AN art gallery assistant who wrongly thought he was suffering from cancer jumped to his death from the roof of a block of flats.

During the last two days of his life, doctors had assured Mr Stephen Neild from Prestwich that he did not have the disease. "But he wouldn't believe it," his wife, Collette, told an inquest in Manchester on Friday.

Mrs Neild, of Randlesham Street, Prestwich, said based on research she believed her husband, who worked at the Lowry Gallery in Manchester, had been suffering from a psychotic illness, known as somatic delusional disorder, which led him to having an impenetrable belief that he had bowel cancer. The inquest heard the couple had been together for several years but only married in Rome seven months before Mr Neild's death in April last year.

Mrs Neild said: "It was only a couple of days before the tragedy that he mentioned he had cancer.
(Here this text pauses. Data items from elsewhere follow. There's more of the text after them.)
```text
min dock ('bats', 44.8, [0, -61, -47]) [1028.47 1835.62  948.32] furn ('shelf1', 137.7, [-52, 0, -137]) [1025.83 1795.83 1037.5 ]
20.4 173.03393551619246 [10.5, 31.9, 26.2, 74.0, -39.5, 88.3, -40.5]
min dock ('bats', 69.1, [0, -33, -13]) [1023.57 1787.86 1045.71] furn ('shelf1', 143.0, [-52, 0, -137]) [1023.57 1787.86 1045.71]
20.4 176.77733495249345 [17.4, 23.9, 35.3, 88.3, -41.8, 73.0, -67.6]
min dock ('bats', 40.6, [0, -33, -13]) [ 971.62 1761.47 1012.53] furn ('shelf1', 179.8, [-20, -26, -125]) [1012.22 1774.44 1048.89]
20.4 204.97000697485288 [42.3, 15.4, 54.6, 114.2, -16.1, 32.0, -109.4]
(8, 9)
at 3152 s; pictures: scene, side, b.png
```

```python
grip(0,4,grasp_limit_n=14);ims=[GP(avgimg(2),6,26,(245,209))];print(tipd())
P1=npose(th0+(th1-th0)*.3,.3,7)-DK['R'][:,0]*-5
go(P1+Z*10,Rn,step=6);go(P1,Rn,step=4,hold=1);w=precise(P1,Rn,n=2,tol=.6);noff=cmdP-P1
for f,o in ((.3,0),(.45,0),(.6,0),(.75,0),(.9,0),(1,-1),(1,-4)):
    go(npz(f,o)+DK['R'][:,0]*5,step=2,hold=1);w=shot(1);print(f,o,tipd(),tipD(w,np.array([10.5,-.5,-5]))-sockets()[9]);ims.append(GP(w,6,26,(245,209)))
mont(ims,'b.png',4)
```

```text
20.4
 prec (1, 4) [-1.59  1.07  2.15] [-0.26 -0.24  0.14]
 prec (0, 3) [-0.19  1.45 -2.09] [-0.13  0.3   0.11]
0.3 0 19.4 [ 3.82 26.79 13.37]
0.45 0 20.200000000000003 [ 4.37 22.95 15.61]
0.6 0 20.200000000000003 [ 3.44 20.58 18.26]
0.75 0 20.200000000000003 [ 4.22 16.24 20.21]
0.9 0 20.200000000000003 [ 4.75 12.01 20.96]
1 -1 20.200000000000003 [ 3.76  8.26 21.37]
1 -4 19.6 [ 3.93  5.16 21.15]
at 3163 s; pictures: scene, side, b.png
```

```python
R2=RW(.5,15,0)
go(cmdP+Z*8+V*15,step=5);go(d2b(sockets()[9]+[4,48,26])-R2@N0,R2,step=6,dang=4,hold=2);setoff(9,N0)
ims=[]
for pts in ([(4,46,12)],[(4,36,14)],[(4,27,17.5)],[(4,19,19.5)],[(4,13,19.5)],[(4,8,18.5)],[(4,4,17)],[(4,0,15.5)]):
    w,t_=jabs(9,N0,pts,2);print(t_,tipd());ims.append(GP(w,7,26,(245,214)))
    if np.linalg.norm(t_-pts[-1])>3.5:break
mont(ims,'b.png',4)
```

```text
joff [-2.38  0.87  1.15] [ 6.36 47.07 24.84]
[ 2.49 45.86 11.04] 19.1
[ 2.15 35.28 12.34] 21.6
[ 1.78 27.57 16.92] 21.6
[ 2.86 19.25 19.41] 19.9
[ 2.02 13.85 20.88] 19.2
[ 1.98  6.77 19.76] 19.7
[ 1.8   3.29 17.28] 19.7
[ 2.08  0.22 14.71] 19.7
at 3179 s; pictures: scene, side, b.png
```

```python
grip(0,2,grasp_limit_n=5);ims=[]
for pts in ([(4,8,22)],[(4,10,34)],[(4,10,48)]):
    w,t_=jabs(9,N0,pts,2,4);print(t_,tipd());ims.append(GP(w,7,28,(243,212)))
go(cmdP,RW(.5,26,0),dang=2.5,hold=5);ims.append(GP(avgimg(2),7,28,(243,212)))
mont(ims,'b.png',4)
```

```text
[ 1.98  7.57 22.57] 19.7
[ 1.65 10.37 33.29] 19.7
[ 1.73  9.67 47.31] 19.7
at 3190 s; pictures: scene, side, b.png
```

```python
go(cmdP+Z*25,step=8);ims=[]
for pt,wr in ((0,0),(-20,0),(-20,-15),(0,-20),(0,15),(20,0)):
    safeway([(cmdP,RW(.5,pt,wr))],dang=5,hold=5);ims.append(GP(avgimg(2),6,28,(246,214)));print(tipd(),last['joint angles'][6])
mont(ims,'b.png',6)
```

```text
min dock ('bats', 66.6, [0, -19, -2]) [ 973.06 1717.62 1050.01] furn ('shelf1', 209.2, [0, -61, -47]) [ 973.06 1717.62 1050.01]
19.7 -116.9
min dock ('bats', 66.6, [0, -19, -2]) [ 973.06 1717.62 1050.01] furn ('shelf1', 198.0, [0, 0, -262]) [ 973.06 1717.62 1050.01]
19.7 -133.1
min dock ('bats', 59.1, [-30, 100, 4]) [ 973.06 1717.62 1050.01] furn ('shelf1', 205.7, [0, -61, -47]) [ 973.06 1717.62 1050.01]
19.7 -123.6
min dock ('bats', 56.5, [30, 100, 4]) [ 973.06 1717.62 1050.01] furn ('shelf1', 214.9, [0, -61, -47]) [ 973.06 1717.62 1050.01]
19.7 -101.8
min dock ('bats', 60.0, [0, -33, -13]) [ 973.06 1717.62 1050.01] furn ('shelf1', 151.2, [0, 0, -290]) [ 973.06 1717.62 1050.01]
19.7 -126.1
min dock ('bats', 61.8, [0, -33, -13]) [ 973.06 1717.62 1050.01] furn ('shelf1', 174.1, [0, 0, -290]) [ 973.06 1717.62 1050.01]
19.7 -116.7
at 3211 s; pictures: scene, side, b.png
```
Before that, he alluded to having stomach pains. But I think he had been thinking it was cancer for some months."

Mr Neild (37) died from multiple injuries after throwing himself of the top of 11-storey high flats in Sandyhill Court, Blackley.

Coroner Mr Leonard Gorodkin said notes left by Mr Neild showed he intended to kill himself. A postmortem confirmed Mr Neild did not have cancer.

Mr Gorodkin said: "This was a man who was tormented and couldn't be consoled by his doctors or his wife. It seems to me he did have some condition that possibly was treatable but hadn't been identified in time."

The coroner recorded a verdict that Mr Neild took his own life while the balance of his mind was disturbed.